October 27, 2013

Richmond Times-Dispatch

Giving away content online no longer can be sustained,” Richmond (Va.) Times-Dispatch Publisher Tom Silvestri writes in a letter to readers. “Not if we want to be around for another 160-plus years serving the Richmond region and Virginia with the kind of news reporting that makes a difference and advertising deals that delight.”

The Times-Dispatch’s “All Access” plan, coming Tuesday, will operate in a manner now familiar to paywall observers: People who don’t subscribe to the paper will be able to see 20 stories per 30-day period without hitting a gate.
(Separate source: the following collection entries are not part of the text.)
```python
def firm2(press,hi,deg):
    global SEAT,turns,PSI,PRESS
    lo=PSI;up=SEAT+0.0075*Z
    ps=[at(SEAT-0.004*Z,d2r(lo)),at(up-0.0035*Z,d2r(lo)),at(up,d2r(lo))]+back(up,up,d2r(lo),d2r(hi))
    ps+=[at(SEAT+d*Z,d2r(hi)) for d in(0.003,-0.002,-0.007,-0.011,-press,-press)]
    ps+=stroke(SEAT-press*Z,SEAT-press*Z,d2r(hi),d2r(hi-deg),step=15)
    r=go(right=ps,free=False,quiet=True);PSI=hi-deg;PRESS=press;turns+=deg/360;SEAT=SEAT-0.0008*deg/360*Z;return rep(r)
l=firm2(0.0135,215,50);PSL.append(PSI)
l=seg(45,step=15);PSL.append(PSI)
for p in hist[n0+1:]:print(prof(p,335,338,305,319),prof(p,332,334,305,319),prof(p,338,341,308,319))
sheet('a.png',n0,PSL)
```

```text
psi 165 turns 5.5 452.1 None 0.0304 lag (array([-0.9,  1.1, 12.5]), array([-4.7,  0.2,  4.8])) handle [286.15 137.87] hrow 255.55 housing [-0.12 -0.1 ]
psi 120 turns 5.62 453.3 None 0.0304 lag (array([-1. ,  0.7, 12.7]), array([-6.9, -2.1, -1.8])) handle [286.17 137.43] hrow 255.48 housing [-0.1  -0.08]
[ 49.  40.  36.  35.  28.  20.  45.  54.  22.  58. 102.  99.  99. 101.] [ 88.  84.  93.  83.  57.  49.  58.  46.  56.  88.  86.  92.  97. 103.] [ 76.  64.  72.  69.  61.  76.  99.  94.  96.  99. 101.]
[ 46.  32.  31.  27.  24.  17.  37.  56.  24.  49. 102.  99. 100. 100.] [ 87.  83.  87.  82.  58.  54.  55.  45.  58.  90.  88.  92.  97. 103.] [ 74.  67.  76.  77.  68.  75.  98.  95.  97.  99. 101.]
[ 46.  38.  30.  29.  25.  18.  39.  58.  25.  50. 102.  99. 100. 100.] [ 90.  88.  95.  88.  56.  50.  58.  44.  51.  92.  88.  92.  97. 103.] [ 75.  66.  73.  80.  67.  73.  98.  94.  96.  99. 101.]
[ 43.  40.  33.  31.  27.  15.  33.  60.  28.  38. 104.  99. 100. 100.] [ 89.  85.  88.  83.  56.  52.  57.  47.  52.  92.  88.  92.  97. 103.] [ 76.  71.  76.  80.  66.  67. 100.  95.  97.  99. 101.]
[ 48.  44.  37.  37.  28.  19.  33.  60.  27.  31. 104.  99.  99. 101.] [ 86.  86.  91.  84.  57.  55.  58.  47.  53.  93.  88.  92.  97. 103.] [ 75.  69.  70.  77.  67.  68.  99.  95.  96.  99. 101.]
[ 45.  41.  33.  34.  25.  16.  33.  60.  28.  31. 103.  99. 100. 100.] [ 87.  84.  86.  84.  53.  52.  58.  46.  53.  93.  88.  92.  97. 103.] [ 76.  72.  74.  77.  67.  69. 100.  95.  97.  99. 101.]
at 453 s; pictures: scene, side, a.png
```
Videos, obituaries, classified ads, section fronts and wire copy won’t count against the meter.

And subscription prices will rise next year, Silvestri says, when the paper “will install a comparatively small increase to cover projected higher costs, some of which result from this month’s rollout of new sections and added pages.”

Also, from time to time, we’ll make small increases when we deliver more, such as in the giant Thanksgiving Day newspaper. The reality is that the advertising-subscription mix is changing as some print ad categories have declined given the arrival of digital, where the dollars earned still trail what’s needed to pay for the news coverage you expect.

The Times-Dispatch planned such a move previously, but the sale of the paper’s previous owner, Media General, to Warren Buffett’s Berkshire Hathaway delayed it. Buffett has spoken enthusiastically about paywalls.

“You shouldn’t be giving away a product you’re trying to sell,” he told CNBC in February 2012.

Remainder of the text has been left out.